3. Diferença ontológica

III. A diferenciação entre ser e ente

1. Diferenciação como de-cisão

1. A diferenciação deve ser compreendida como de-cisão, isto é, não como simples separação posterior entre elementos previamente dados, mas como aquilo que retira ser e ente do horizonte nivelador de uma distinção representativa, pois o próprio seer (Seyn) é a de-cisão na qual se decide originariamente a relação com os entes.

2. O ser de-cide enquanto acontecimento-apropriador (Ereignis), no acontecimento-apropriador do ser humano e dos deuses para a necessidade da essência da humanidade e da divindade, fazendo surgir o combate entre mundo e terra como aquele confronto no qual somente se clareia o aberto e no qual os entes podem retornar a si mesmos e adquirir peso próprio.

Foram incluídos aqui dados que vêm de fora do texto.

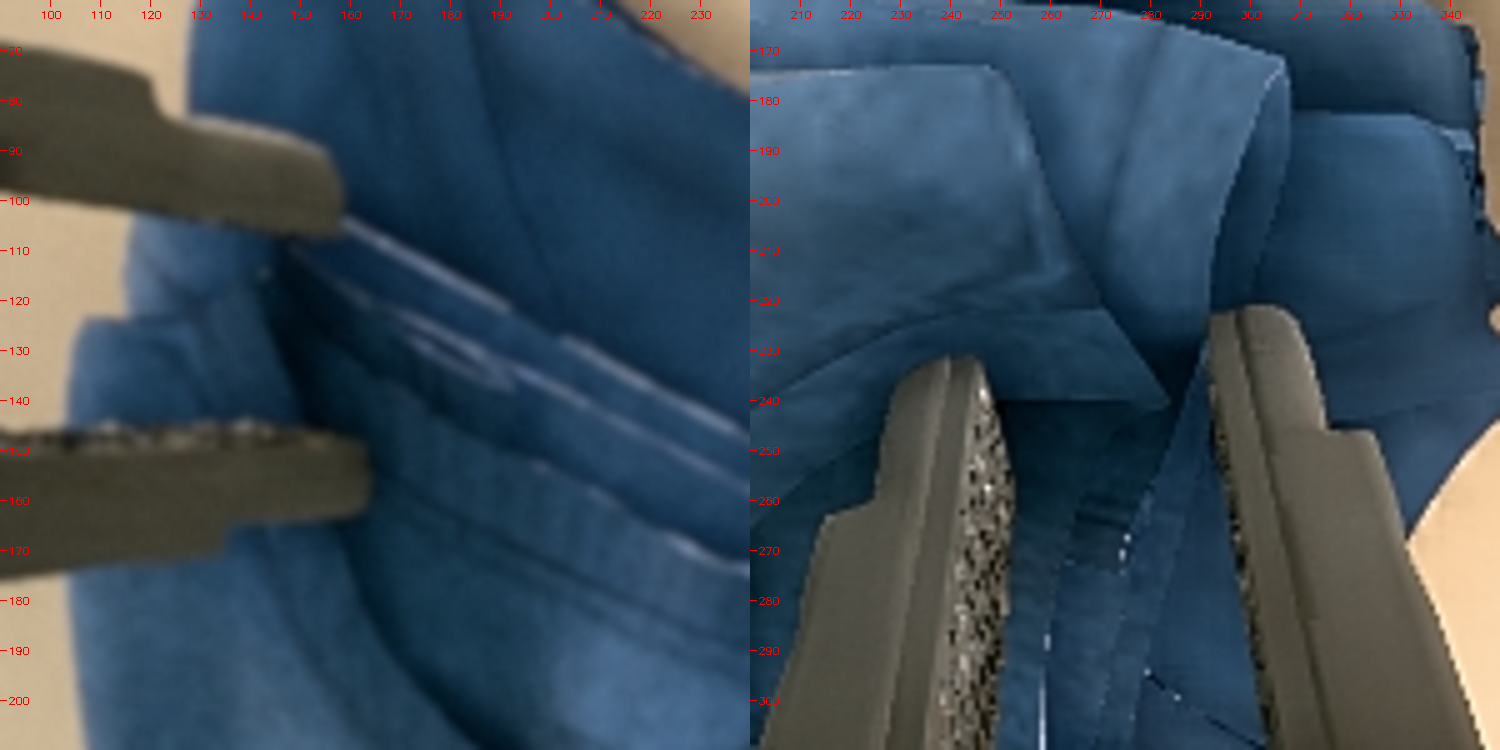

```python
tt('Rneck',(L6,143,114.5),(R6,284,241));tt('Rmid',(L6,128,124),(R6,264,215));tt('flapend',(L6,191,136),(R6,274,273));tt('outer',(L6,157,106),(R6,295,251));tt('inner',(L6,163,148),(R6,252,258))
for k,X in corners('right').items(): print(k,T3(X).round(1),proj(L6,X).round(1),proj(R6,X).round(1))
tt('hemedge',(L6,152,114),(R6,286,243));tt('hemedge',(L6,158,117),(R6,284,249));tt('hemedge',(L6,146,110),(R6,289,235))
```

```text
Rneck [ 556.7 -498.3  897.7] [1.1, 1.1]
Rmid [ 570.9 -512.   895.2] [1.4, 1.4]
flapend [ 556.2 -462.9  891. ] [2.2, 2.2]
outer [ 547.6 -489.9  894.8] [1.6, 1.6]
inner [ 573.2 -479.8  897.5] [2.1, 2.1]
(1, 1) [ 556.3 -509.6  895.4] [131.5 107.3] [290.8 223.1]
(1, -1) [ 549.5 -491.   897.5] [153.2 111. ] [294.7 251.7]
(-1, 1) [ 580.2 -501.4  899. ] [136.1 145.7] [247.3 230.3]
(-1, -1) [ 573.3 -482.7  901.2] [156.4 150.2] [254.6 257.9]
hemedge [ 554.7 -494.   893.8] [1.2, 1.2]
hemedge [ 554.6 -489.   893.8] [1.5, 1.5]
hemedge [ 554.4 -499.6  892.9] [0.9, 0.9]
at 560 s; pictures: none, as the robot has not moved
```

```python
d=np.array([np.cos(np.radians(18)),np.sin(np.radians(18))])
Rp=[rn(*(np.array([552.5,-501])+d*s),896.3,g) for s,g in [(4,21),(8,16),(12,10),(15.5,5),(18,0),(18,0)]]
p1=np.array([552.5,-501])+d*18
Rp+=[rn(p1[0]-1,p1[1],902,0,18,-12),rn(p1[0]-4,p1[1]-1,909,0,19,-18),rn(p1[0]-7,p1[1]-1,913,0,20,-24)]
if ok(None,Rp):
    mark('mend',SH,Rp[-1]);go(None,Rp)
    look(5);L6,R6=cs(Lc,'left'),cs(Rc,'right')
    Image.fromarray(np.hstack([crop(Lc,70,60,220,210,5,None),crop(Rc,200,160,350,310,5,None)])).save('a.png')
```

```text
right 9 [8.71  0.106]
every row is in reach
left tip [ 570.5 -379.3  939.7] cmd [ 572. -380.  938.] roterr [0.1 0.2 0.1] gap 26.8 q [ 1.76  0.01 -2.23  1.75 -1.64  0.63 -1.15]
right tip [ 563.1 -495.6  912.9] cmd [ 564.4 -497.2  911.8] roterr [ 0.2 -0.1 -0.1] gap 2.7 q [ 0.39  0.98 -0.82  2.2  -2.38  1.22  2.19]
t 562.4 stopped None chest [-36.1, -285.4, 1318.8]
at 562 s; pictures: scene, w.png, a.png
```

2. A diferenciação entre ser e ente

2. A “diferenciação” entre ser e ente, quando determinada simplesmente mediante a diferença, permanece apenas como primeiro plano metafísico e como iluminação extrema do fundamento da metafísica ainda efetuada desde o interior dela própria, razão pela qual pode servir à opinião corrente como indicação aparentemente evidente e, ao mesmo tempo, profundamente enganadora.

3. A diferença (Unter-schied) deve ser pensada como um levar-para-lados-separados e como salto para o “não” proveniente do nadificar que o próprio seer (Seyn) é, em vez de ser compreendida como relação comparativa entre dois termos já constituídos.

4. A diferença compreendida metafisicamente tende a igualar precisamente aquilo que pretende distinguir, pois transforma o ser em “algo” ente e o submete ao mesmo plano representativo dos entes, tornando necessário perguntar pelo sentido da diferença (Unter-schied) quando ela já não pode significar essa equiparação niveladora.

5. O seer (Seyn), pensado como o “entre”, não deve ser transformado em uma terceira realidade situada entre dois polos previamente constituídos, pois está em questão uma singularidade única na qual pode aparecer tanto o erro próprio daquilo que simplesmente persiste como ente abandonado pelo ser quanto, em sentido inteiramente diverso, a consideração da recusa como combate entre mundo e terra.

6. Diferenciar permanece uma tarefa ainda aberta entre possibilidades distintas: pode significar levar para lados separados, constatar retrospectivamente uma passagem ou transição no “entre”, igualar aquilo que se diferencia ou, ainda, abster-se e desviar o olhar de maneira irrefletida.